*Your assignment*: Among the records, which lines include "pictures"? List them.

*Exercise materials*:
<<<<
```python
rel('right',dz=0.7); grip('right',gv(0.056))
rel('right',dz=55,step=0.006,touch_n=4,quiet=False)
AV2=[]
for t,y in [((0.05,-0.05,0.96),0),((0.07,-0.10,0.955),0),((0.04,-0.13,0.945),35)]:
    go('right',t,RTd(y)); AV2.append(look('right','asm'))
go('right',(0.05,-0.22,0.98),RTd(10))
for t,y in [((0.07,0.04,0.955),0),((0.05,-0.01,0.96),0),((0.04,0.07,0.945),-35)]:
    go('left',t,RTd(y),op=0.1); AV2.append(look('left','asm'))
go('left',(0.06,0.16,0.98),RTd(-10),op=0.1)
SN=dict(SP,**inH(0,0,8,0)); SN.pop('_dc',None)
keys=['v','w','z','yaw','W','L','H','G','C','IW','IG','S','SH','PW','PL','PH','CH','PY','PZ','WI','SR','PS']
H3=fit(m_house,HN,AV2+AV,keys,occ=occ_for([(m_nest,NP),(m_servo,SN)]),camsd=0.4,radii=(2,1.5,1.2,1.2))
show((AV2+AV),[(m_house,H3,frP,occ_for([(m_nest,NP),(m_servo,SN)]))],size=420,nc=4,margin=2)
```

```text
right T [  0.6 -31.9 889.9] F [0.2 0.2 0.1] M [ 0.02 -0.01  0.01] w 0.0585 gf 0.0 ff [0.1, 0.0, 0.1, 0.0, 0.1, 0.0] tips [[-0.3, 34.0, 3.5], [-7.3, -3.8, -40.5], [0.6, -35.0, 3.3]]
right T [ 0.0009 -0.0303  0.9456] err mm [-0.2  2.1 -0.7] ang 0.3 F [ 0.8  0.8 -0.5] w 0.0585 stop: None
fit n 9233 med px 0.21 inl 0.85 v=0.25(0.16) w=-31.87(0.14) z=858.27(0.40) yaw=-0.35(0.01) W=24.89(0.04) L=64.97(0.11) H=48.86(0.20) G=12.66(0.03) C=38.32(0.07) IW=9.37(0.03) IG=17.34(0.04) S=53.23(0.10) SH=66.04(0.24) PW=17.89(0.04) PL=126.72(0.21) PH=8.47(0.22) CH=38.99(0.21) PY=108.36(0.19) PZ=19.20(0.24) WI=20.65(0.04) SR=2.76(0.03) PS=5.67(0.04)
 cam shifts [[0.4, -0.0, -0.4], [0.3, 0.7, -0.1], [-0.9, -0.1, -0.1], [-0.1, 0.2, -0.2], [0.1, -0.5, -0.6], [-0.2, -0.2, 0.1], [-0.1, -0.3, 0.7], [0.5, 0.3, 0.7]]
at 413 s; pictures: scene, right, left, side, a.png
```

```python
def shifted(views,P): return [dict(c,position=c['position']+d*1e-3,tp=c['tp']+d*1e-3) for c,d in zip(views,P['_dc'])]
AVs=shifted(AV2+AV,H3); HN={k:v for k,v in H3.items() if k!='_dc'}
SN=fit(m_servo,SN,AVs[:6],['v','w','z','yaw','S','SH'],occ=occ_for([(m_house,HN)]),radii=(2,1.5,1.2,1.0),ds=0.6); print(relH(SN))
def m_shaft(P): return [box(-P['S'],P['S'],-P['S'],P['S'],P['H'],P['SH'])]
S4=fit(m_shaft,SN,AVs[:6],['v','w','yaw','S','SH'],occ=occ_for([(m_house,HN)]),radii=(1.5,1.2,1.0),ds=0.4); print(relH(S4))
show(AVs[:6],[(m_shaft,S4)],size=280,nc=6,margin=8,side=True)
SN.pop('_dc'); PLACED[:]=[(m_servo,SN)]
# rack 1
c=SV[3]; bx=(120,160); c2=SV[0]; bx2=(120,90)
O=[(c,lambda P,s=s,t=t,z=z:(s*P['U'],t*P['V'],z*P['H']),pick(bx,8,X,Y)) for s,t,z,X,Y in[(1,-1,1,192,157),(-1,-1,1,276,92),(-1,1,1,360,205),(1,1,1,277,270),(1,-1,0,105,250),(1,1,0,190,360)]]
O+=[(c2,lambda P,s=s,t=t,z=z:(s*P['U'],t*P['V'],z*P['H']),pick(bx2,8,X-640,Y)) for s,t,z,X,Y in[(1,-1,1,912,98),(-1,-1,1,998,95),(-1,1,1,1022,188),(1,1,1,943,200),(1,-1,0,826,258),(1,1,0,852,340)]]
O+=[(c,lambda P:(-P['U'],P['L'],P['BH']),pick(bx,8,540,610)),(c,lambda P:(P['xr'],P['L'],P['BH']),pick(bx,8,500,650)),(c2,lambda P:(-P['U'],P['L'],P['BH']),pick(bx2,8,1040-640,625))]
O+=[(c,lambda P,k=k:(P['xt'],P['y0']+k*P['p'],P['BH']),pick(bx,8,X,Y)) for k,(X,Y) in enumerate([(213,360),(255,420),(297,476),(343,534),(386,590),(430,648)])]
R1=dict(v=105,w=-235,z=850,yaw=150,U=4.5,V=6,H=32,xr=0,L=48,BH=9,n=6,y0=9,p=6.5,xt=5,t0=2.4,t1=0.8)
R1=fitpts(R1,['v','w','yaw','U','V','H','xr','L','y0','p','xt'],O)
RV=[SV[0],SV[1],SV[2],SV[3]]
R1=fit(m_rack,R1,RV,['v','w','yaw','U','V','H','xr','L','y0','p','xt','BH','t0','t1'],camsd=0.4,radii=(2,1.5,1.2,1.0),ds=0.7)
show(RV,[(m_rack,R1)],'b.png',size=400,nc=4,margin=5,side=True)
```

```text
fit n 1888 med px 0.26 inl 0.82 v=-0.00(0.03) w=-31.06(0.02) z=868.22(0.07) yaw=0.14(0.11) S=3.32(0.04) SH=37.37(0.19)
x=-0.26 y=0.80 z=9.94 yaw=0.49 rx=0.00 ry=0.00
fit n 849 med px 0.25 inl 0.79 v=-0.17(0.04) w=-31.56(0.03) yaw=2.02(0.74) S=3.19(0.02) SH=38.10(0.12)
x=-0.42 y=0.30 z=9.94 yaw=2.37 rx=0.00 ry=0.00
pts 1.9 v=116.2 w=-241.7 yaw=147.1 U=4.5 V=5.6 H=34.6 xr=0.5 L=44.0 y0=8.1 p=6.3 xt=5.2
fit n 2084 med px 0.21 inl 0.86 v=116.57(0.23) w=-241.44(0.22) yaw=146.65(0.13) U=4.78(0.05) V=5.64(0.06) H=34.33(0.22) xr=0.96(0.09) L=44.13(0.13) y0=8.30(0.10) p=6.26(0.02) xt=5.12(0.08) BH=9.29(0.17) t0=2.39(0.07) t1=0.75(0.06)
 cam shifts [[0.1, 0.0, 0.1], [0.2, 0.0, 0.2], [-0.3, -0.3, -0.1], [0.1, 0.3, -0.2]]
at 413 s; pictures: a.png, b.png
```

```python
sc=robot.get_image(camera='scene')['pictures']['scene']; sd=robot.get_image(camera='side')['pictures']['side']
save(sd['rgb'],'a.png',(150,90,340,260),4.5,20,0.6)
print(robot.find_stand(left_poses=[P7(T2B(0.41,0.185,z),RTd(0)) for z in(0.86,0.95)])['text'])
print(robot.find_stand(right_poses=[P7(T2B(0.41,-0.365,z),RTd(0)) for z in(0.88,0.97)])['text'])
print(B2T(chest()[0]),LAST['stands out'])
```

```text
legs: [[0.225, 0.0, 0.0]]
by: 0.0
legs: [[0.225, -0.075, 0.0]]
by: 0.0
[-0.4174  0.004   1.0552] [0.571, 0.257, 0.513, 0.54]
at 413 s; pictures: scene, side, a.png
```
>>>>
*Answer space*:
at 413 s; pictures: scene, right, left, side, a.png
at 413 s; pictures: a.png, b.png
sc=robot.get_image(camera='scene')['pictures']['scene']; sd=robot.get_image(camera='side')['pictures']['side']
at 413 s; pictures: scene, side, a.png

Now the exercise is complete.